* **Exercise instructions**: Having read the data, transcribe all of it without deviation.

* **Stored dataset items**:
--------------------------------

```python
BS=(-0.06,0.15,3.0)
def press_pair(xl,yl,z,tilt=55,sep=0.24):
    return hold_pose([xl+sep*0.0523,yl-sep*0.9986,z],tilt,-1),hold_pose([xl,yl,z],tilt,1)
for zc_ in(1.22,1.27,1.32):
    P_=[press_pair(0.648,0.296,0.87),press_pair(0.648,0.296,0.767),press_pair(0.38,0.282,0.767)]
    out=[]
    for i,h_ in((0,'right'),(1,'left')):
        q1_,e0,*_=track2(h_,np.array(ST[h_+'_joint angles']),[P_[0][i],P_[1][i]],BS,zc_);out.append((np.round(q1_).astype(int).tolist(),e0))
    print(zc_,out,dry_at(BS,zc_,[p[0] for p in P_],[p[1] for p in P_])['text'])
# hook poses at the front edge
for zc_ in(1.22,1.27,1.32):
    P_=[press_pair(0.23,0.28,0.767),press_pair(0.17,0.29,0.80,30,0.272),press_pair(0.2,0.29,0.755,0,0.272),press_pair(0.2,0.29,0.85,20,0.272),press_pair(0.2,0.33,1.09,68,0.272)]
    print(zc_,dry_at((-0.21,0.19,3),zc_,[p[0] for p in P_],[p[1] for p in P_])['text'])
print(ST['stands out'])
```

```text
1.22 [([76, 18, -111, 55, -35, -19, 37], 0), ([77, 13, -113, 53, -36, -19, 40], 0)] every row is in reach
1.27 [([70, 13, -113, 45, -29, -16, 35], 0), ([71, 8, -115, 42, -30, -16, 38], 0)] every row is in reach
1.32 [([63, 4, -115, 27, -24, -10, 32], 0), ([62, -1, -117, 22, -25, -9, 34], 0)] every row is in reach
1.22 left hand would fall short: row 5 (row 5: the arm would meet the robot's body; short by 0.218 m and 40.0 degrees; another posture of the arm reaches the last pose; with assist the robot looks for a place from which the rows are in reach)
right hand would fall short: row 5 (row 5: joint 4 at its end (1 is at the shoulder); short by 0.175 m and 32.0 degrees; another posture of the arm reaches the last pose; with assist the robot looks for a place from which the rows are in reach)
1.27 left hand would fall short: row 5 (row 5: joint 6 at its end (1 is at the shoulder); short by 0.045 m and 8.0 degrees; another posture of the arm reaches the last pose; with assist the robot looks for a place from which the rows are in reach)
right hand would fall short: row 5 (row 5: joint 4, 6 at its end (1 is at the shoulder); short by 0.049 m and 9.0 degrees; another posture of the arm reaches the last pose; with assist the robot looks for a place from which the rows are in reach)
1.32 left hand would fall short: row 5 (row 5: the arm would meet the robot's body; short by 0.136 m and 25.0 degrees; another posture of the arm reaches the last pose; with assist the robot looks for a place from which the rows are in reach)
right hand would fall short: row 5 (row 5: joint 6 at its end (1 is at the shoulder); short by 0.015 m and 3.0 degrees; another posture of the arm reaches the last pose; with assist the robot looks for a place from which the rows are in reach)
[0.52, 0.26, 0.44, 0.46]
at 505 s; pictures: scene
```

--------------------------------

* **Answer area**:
```python
BS=(-0.06,0.15,3.0)
def press_pair(xl,yl,z,tilt=55,sep=0.24):
    return hold_pose([xl+sep*0.0523,yl-sep*0.9986,z],tilt,-1),hold_pose([xl,yl,z],tilt,1)
for zc_ in(1.22,1.27,1.32):
    P_=[press_pair(0.648,0.296,0.87),press_pair(0.648,0.296,0.767),press_pair(0.38,0.282,0.767)]
    out=[]
    for i,h_ in((0,'right'),(1,'left')):
        q1_,e0,*_=track2(h_,np.array(ST[h_+'_joint angles']),[P_[0][i],P_[1][i]],BS,zc_);out.append((np.round(q1_).astype(int).tolist(),e0))
    print(zc_,out,dry_at(BS,zc_,[p[0] for p in P_],[p[1] for p in P_])['text'])
# hook poses at the front edge
for zc_ in(1.22,1.27,1.32):
    P_=[press_pair(0.23,0.28,0.767),press_pair(0.17,0.29,0.80,30,0.272),press_pair(0.2,0.29,0.755,0,0.272),press_pair(0.2,0.29,0.85,20,0.272),press_pair(0.2,0.33,1.09,68,0.272)]
    print(zc_,dry_at((-0.21,0.19,3),zc_,[p[0] for p in P_],[p[1] for p in P_])['text'])
print(ST['stands out'])
```

```text
1.22 [([76, 18, -111, 55, -35, -19, 37], 0), ([77, 13, -113, 53, -36, -19, 40], 0)] every row is in reach
1.27 [([70, 13, -113, 45, -29, -16, 35], 0), ([71, 8, -115, 42, -30, -16, 38], 0)] every row is in reach
1.32 [([63, 4, -115, 27, -24, -10, 32], 0), ([62, -1, -117, 22, -25, -9, 34], 0)] every row is in reach
1.22 left hand would fall short: row 5 (row 5: the arm would meet the robot's body; short by 0.218 m and 40.0 degrees; another posture of the arm reaches the last pose; with assist the robot looks for a place from which the rows are in reach)
right hand would fall short: row 5 (row 5: joint 4 at its end (1 is at the shoulder); short by 0.175 m and 32.0 degrees; another posture of the arm reaches the last pose; with assist the robot looks for a place from which the rows are in reach)
1.27 left hand would fall short: row 5 (row 5: joint 6 at its end (1 is at the shoulder); short by 0.045 m and 8.0 degrees; another posture of the arm reaches the last pose; with assist the robot looks for a place from which the rows are in reach)
right hand would fall short: row 5 (row 5: joint 4, 6 at its end (1 is at the shoulder); short by 0.049 m and 9.0 degrees; another posture of the arm reaches the last pose; with assist the robot looks for a place from which the rows are in reach)
1.32 left hand would fall short: row 5 (row 5: the arm would meet the robot's body; short by 0.136 m and 25.0 degrees; another posture of the arm reaches the last pose; with assist the robot looks for a place from which the rows are in reach)
right hand would fall short: row 5 (row 5: joint 6 at its end (1 is at the shoulder); short by 0.015 m and 3.0 degrees; another posture of the arm reaches the last pose; with assist the robot looks for a place from which the rows are in reach)
[0.52, 0.26, 0.44, 0.46]
at 505 s; pictures: scene
```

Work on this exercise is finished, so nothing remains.